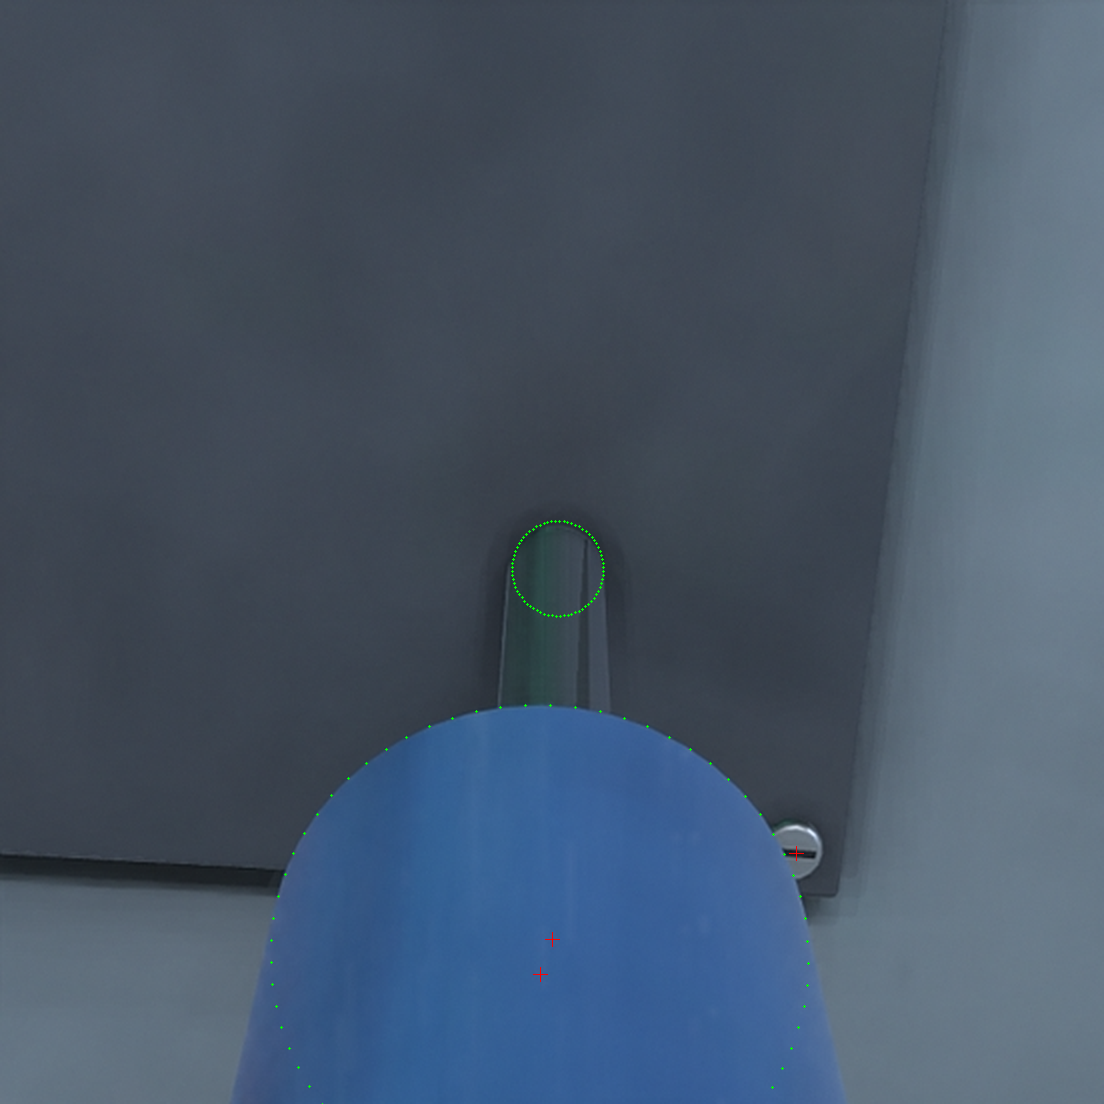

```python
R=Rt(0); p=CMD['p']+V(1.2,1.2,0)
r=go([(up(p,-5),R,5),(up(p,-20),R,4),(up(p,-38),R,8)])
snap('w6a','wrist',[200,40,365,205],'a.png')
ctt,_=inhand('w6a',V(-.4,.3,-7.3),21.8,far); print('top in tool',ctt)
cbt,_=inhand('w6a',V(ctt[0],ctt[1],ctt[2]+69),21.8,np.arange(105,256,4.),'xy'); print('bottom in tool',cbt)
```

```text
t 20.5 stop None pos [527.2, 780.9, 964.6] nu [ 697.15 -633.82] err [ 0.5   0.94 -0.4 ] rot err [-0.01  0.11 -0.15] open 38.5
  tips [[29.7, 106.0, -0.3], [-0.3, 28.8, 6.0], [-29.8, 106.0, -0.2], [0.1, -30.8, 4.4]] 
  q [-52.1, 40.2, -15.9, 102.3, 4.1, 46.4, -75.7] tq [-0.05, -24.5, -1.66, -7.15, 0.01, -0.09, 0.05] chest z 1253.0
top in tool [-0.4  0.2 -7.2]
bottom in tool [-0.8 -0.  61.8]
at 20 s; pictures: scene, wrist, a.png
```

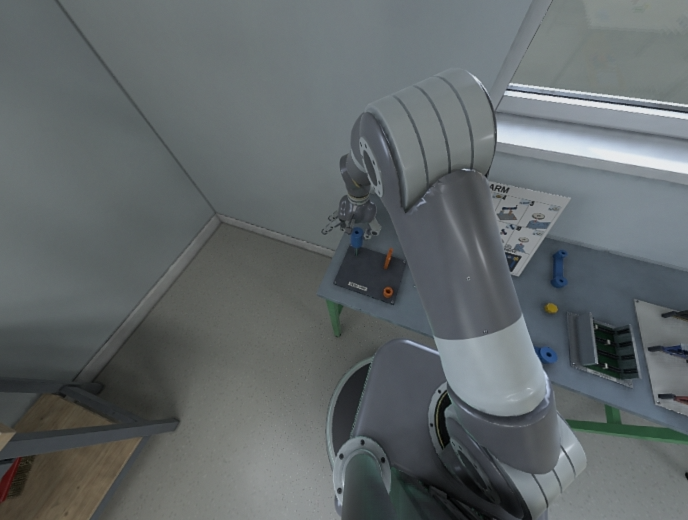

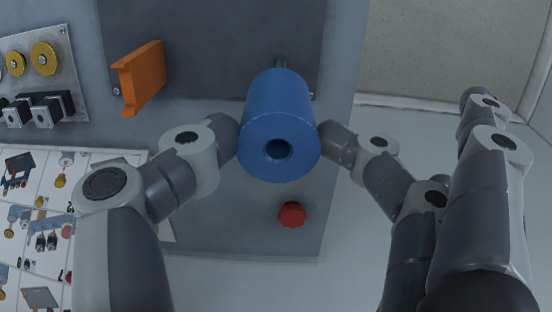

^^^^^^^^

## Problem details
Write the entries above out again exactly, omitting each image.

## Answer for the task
```python
R=Rt(0); p=CMD['p']+V(1.2,1.2,0)
r=go([(up(p,-5),R,5),(up(p,-20),R,4),(up(p,-38),R,8)])
snap('w6a','wrist',[200,40,365,205],'a.png')
ctt,_=inhand('w6a',V(-.4,.3,-7.3),21.8,far); print('top in tool',ctt)
cbt,_=inhand('w6a',V(ctt[0],ctt[1],ctt[2]+69),21.8,np.arange(105,256,4.),'xy'); print('bottom in tool',cbt)
```

```text
t 20.5 stop None pos [527.2, 780.9, 964.6] nu [ 697.15 -633.82] err [ 0.5   0.94 -0.4 ] rot err [-0.01  0.11 -0.15] open 38.5
  tips [[29.7, 106.0, -0.3], [-0.3, 28.8, 6.0], [-29.8, 106.0, -0.2], [0.1, -30.8, 4.4]] 
  q [-52.1, 40.2, -15.9, 102.3, 4.1, 46.4, -75.7] tq [-0.05, -24.5, -1.66, -7.15, 0.01, -0.09, 0.05] chest z 1253.0
top in tool [-0.4  0.2 -7.2]
bottom in tool [-0.8 -0.  61.8]
at 20 s; pictures: scene, wrist, a.png
```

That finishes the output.